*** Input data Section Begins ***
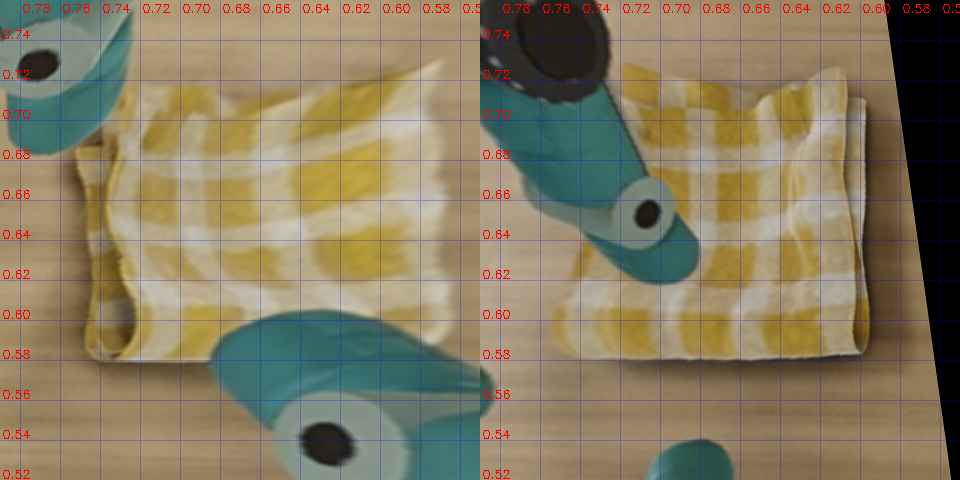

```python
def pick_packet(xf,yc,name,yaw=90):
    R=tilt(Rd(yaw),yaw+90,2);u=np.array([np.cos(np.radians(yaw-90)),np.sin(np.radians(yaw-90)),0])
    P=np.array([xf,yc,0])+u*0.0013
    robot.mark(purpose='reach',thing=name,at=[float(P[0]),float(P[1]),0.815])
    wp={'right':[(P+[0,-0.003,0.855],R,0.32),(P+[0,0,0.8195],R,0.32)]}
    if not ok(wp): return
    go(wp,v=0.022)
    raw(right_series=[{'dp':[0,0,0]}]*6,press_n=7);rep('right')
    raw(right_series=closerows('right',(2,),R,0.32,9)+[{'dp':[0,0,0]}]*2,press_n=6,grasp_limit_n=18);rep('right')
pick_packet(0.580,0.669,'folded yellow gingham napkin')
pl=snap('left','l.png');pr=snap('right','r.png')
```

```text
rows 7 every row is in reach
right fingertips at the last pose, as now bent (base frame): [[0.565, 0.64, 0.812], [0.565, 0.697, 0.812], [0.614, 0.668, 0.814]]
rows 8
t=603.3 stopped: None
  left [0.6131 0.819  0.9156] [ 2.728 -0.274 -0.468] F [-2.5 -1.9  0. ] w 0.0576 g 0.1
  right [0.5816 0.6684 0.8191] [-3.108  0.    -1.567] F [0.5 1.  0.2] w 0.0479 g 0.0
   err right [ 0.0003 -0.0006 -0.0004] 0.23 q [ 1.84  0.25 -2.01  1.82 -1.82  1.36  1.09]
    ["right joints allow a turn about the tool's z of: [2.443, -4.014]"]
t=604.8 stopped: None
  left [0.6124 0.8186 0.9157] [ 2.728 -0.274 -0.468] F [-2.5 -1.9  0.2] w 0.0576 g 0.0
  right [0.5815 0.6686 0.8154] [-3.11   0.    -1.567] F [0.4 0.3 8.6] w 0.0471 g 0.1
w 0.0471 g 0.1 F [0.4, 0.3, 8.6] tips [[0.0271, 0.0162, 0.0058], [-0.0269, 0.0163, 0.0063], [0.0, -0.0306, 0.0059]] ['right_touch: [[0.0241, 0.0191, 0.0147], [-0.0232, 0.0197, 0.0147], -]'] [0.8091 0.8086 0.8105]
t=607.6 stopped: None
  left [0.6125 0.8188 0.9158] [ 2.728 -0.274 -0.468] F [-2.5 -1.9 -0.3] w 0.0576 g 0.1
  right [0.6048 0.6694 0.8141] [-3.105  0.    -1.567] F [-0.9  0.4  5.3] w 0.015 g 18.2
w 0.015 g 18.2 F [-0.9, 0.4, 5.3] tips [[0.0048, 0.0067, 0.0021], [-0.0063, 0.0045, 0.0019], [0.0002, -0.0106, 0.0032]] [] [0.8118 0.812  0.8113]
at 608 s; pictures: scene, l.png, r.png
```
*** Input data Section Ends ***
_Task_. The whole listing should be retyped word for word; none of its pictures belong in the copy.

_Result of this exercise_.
```python
def pick_packet(xf,yc,name,yaw=90):
    R=tilt(Rd(yaw),yaw+90,2);u=np.array([np.cos(np.radians(yaw-90)),np.sin(np.radians(yaw-90)),0])
    P=np.array([xf,yc,0])+u*0.0013
    robot.mark(purpose='reach',thing=name,at=[float(P[0]),float(P[1]),0.815])
    wp={'right':[(P+[0,-0.003,0.855],R,0.32),(P+[0,0,0.8195],R,0.32)]}
    if not ok(wp): return
    go(wp,v=0.022)
    raw(right_series=[{'dp':[0,0,0]}]*6,press_n=7);rep('right')
    raw(right_series=closerows('right',(2,),R,0.32,9)+[{'dp':[0,0,0]}]*2,press_n=6,grasp_limit_n=18);rep('right')
pick_packet(0.580,0.669,'folded yellow gingham napkin')
pl=snap('left','l.png');pr=snap('right','r.png')
```

```text
rows 7 every row is in reach
right fingertips at the last pose, as now bent (base frame): [[0.565, 0.64, 0.812], [0.565, 0.697, 0.812], [0.614, 0.668, 0.814]]
rows 8
t=603.3 stopped: None
  left [0.6131 0.819  0.9156] [ 2.728 -0.274 -0.468] F [-2.5 -1.9  0. ] w 0.0576 g 0.1
  right [0.5816 0.6684 0.8191] [-3.108  0.    -1.567] F [0.5 1.  0.2] w 0.0479 g 0.0
   err right [ 0.0003 -0.0006 -0.0004] 0.23 q [ 1.84  0.25 -2.01  1.82 -1.82  1.36  1.09]
    ["right joints allow a turn about the tool's z of: [2.443, -4.014]"]
t=604.8 stopped: None
  left [0.6124 0.8186 0.9157] [ 2.728 -0.274 -0.468] F [-2.5 -1.9  0.2] w 0.0576 g 0.0
  right [0.5815 0.6686 0.8154] [-3.11   0.    -1.567] F [0.4 0.3 8.6] w 0.0471 g 0.1
w 0.0471 g 0.1 F [0.4, 0.3, 8.6] tips [[0.0271, 0.0162, 0.0058], [-0.0269, 0.0163, 0.0063], [0.0, -0.0306, 0.0059]] ['right_touch: [[0.0241, 0.0191, 0.0147], [-0.0232, 0.0197, 0.0147], -]'] [0.8091 0.8086 0.8105]
t=607.6 stopped: None
  left [0.6125 0.8188 0.9158] [ 2.728 -0.274 -0.468] F [-2.5 -1.9 -0.3] w 0.0576 g 0.1
  right [0.6048 0.6694 0.8141] [-3.105  0.    -1.567] F [-0.9  0.4  5.3] w 0.015 g 18.2
w 0.015 g 18.2 F [-0.9, 0.4, 5.3] tips [[0.0048, 0.0067, 0.0021], [-0.0063, 0.0045, 0.0019], [0.0002, -0.0106, 0.0032]] [] [0.8118 0.812  0.8113]
at 608 s; pictures: scene, l.png, r.png
```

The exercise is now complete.